Четыре брода
Шрифт:
— Правь к берегу, Миколка, — сказала она строго.
Малыш выхватил шпинь и начал грести им, как веслом, подгоняя льдину к берегу. И когда он научился так орудовать? Вот льдина острым краем резанула берег, а Миколка, не выпуская шпинь из рук, выскочил на луговину и с виноватым видом встал перед матерью.
Некоторое время они молчат.
— Ну, что ты скажешь? — наконец спрашивает Оксана укоризненно, но не сердится и не ругает его.
— А разве я хуже других?
И слезы окропили ее душу. Она
— Не хуже, сынок, не хуже, только о матери подумал бы…
V
Скудный был урожай в этом году, да и того не стало. А когда из последнего выполнили план, прокурор Прокоп Ступач раскричался вовсю, что мягкими культурами, мол, не отделаться, и наказал вымести все подчистую, вплоть до семян на посев.
— Чем сеять будем? — выходили из себя мужики, голосили бабы.
— Хоть слезами! — грозно ответствовал страж порядка, сверля гневным взором самых неугомонных.

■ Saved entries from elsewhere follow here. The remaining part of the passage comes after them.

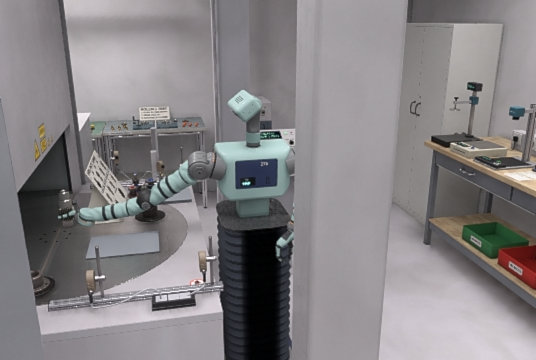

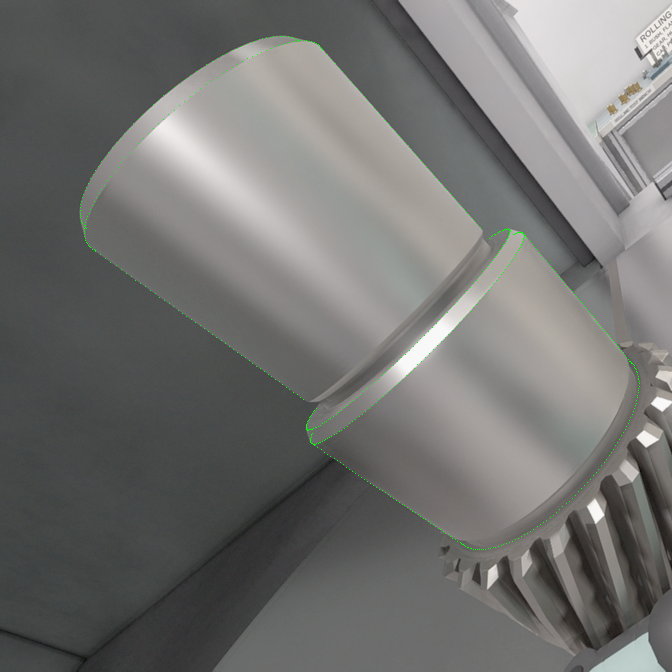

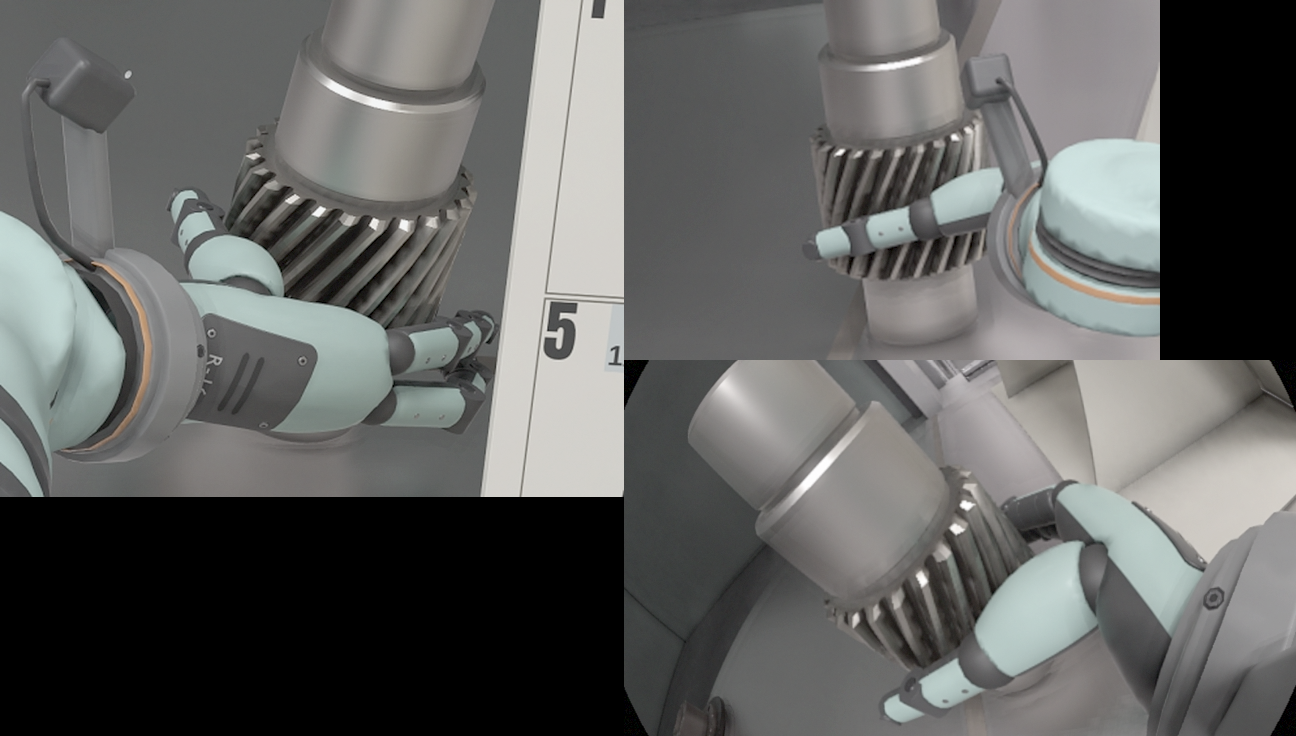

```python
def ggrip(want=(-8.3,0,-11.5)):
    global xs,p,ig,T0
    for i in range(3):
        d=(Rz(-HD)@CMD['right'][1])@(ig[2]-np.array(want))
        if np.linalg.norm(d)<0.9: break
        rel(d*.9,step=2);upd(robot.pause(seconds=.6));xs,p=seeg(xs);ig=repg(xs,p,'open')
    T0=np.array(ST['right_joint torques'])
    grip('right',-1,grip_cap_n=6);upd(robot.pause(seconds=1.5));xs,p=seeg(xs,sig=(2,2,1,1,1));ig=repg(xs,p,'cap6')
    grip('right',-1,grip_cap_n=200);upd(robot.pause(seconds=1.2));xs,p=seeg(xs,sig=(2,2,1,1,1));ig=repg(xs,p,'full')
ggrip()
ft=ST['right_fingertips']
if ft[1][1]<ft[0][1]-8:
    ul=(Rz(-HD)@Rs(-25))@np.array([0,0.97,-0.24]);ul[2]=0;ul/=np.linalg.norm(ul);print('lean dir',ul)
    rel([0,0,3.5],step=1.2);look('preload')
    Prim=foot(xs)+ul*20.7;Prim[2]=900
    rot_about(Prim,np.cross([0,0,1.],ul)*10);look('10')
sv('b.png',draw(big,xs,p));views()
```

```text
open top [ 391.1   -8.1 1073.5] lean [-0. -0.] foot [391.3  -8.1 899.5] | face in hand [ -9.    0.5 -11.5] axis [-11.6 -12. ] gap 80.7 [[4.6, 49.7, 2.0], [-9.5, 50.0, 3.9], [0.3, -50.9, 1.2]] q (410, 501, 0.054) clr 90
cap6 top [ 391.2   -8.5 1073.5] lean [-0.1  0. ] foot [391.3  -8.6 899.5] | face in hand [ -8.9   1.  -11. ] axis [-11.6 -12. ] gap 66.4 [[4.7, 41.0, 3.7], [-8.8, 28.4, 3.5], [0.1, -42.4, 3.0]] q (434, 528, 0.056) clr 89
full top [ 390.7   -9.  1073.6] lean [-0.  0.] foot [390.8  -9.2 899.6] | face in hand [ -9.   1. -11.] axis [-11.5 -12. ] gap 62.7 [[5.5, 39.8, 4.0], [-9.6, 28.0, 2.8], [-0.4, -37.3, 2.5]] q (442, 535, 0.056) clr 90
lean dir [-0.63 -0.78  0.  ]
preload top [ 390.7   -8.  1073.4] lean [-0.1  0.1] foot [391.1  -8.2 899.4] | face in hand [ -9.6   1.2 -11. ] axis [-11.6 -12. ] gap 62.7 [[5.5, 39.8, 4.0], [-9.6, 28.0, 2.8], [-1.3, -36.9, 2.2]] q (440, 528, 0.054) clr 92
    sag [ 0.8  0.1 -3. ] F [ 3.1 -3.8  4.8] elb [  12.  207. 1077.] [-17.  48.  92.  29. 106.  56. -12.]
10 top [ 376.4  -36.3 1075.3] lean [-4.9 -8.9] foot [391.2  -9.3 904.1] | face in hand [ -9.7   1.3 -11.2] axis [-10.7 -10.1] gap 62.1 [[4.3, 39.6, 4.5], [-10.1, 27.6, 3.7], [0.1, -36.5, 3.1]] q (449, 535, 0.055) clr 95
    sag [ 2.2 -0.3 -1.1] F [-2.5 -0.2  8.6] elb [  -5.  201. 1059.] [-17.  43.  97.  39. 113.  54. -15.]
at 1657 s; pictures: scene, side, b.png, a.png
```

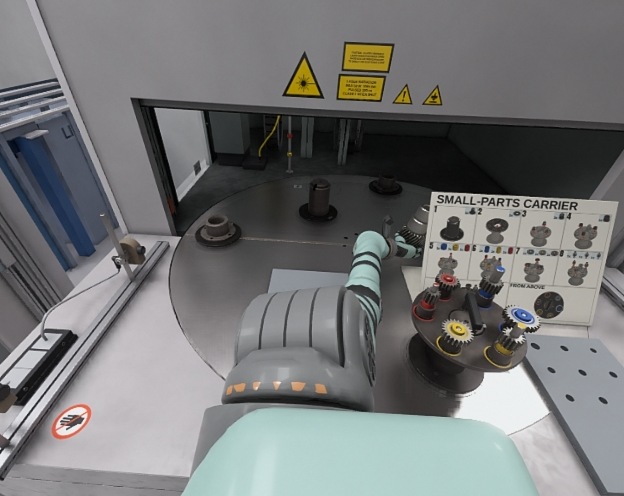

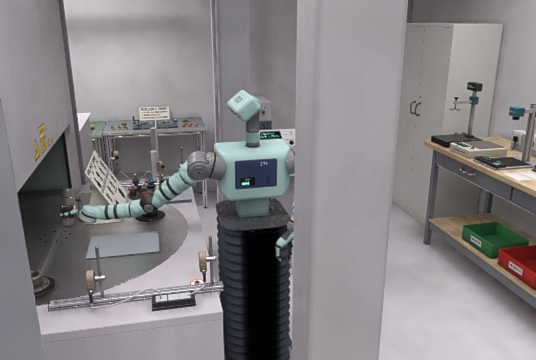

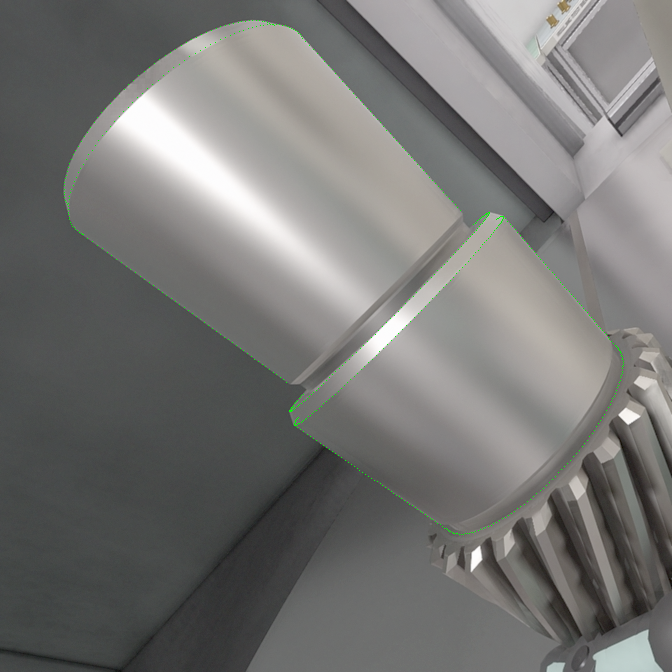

Правда, с посевным зерном Ступач перестарался — и рожь, и пшеницу все же привезли на посев: нашлась еще работа и людям, и государству. Отсеялось село, да и начало ложиться и вставать с печалью…
Затужила и Оксана: как же ей перебиться с детьми? Сколько ни делила свои убогие запасы, все выходило одно: не перезимовать ей. Снова и снова считала каждый початок кукурузы, каждый снопик фасоли, каждую маковку и вся холодела: ведь не было главного — хлеба. Кабы знала, посеяла бы в прошлом году жито на огороде. Только горе вперед знака не подает. Теперь дети встречали у нее больше ласки, да видели меньше хлеба.

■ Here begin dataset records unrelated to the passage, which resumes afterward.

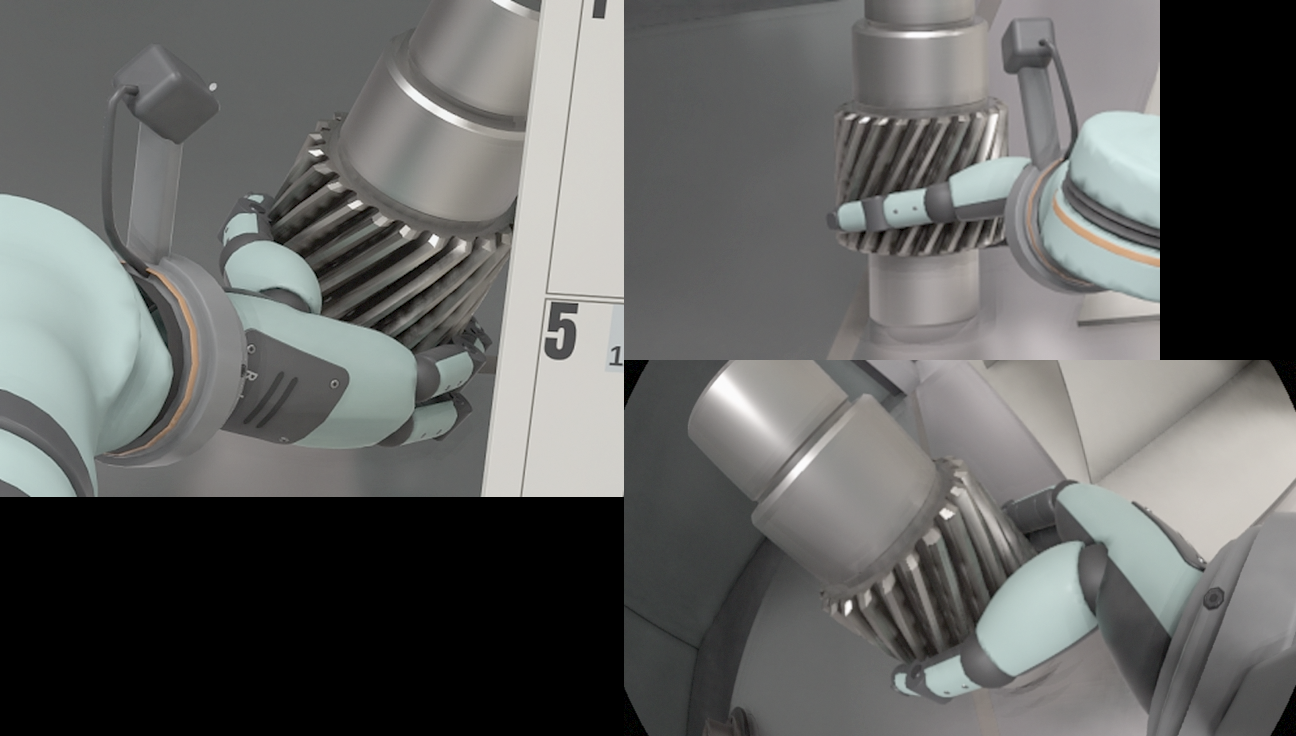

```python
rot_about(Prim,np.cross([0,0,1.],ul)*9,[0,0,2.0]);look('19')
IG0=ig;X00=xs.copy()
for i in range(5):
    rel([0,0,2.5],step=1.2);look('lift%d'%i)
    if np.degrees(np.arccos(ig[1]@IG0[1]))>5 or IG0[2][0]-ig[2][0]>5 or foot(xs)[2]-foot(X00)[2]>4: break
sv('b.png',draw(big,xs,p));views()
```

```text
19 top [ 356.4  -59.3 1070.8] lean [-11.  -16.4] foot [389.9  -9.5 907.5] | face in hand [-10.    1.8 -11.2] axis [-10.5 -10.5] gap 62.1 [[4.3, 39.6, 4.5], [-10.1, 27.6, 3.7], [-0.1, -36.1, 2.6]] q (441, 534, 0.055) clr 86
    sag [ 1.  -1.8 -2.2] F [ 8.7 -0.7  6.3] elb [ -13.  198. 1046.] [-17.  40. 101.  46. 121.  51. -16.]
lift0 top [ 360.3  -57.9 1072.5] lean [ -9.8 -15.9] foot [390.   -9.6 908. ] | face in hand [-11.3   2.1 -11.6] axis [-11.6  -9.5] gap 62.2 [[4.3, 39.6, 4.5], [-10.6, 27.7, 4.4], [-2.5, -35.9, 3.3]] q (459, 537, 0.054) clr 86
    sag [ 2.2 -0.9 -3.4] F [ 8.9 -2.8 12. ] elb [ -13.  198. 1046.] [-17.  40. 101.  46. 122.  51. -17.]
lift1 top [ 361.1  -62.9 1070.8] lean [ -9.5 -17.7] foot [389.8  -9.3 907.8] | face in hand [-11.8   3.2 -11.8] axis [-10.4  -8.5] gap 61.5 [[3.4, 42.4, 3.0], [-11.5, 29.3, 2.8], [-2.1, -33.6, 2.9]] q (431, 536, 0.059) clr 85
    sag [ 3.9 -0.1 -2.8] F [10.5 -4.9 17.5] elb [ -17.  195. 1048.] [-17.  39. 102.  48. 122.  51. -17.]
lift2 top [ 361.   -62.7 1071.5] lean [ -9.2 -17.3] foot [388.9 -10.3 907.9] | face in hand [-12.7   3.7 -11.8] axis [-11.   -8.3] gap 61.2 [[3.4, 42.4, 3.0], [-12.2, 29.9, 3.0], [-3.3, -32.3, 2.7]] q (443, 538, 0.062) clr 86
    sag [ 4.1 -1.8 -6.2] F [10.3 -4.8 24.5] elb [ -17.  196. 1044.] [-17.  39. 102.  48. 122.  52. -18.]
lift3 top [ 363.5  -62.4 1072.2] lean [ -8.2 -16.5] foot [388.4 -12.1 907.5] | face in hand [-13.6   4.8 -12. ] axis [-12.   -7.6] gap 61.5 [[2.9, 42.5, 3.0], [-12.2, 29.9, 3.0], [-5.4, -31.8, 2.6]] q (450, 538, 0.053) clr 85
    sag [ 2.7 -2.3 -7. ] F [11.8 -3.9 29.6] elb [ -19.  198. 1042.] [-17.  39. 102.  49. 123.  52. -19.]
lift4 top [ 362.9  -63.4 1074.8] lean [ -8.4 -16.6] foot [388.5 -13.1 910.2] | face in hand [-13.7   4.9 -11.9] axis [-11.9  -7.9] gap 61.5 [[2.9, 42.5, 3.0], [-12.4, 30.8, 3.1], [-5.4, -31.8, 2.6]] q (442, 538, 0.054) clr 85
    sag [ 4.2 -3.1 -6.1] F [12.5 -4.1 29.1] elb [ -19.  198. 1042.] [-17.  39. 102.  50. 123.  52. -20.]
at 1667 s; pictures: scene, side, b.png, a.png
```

— Мам, а почему у нас хлебушка все нету и нету? — без конца допытывался Миколка. Своей светлой головкой он так походил на золоточубый подсолнух…
— Не уродило нынче, сынок, — гладила она родную головку и отводила глаза.
— А почему у дядьки Форчака уродило?
— Дядько Форчак — он кладовщик, — вразумительно объяснил старший. — Вот я рыбки наловлю, и мама опять ухи наварит.
Но Миколка тихо вздыхал:
— Воду сколько ни вари, она водой и останется. Вот если б краюху хлеба к ней!..
От этих слов хотелось заголосить, а надо было сдерживаться, утешать детей да нахваливать то печеный картофель, то лепешку кукурузную, то пустую похлебку. Да хоть бы этого было вдосталь. Что же зимой их ждет? И, страшась зимы, Оксана реже выходила на работу, чаще брела со своими тяжелыми предчувствиями в лес — по грибы, кислицу, желуди.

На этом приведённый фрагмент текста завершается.